Разумеется, стоит нам выйти во двор, незамедлительно выясняется, что верхом я ездить не умею. Ко мне подводят прекрасную лошадь — умницу и красавицу, не то что я. Белую, в серых яблоках. И мне хочется погладить ее по бархатистой морде, угощать фруктами или морковкой, а вот оказаться в седле…
— Я не умею, — тихо признаюсь я, сжимая кулаки от досады. — У нас…
— Да-да, в своем мире ты прекрасно управляешься с неразумной повозкой из металла, но боишься доверить себя столь благородному животному, — Гвеллан усмехается, и что-то шепчет на ухо моей лошадке. — Не бойся: даже если всадник не знает, как ему быть, конь не подведет. По крайней мере, на моих лошадей ты точно можешь положиться. Ну а что до тебя…

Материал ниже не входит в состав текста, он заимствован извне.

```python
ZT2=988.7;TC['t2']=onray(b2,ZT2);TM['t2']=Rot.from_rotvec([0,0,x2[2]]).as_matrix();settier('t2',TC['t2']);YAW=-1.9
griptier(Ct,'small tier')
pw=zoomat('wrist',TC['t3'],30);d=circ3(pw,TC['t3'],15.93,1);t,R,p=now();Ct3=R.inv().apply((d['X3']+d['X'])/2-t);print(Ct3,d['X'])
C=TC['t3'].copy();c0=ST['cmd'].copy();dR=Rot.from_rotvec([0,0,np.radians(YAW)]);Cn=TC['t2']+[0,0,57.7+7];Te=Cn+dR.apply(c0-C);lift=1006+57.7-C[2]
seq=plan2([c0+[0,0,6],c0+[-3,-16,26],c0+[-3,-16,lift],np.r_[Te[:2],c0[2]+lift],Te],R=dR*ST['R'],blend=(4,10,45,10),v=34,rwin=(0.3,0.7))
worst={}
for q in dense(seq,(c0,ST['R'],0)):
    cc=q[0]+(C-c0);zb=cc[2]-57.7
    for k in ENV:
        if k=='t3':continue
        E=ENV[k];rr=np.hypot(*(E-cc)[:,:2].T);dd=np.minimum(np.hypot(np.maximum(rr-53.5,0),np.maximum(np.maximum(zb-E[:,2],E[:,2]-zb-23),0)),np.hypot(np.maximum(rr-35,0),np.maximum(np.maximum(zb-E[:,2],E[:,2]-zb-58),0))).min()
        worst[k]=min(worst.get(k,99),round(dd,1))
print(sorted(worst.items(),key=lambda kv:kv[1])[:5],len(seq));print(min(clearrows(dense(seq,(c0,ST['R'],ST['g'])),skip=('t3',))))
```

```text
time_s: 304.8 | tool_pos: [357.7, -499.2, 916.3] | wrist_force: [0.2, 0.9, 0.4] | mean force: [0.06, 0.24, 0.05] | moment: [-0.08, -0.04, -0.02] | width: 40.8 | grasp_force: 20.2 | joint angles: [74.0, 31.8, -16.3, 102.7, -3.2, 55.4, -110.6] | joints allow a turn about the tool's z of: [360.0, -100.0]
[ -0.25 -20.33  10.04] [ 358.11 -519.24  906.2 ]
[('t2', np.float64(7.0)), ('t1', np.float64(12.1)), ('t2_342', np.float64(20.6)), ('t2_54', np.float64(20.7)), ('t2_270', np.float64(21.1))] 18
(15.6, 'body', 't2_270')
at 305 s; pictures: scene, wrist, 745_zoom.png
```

Он хитро прищуривается и, прежде чем я успеваю сообразить хоть что-то, обхватывает мое лицо ладонями. И пристально всматривается мне в глаза — даже голова кружится.
— Ну вот, — удовлетворенно заключает он, — на один день должно хватить.
— Я что, теперь лихая наездница?
Мне не верится, что можно одним лишь внушением научить человека сносно ездить верхом. А даже если и так — что будет потом, к вечеру, когда чары Гвеллана спадут? От друзей, впервые пробовавших прокатиться на лошади, я не раз слышала, что на следующий день все жутко болит. И что такое чувство, что бочку оседлал — и так с ней и ходишь. Но ведь у моего мастера наверняка есть и зелья, и настои. Если он, конечно, не надумает покуражиться надо мной — бывшей хозяйкой железной повозки.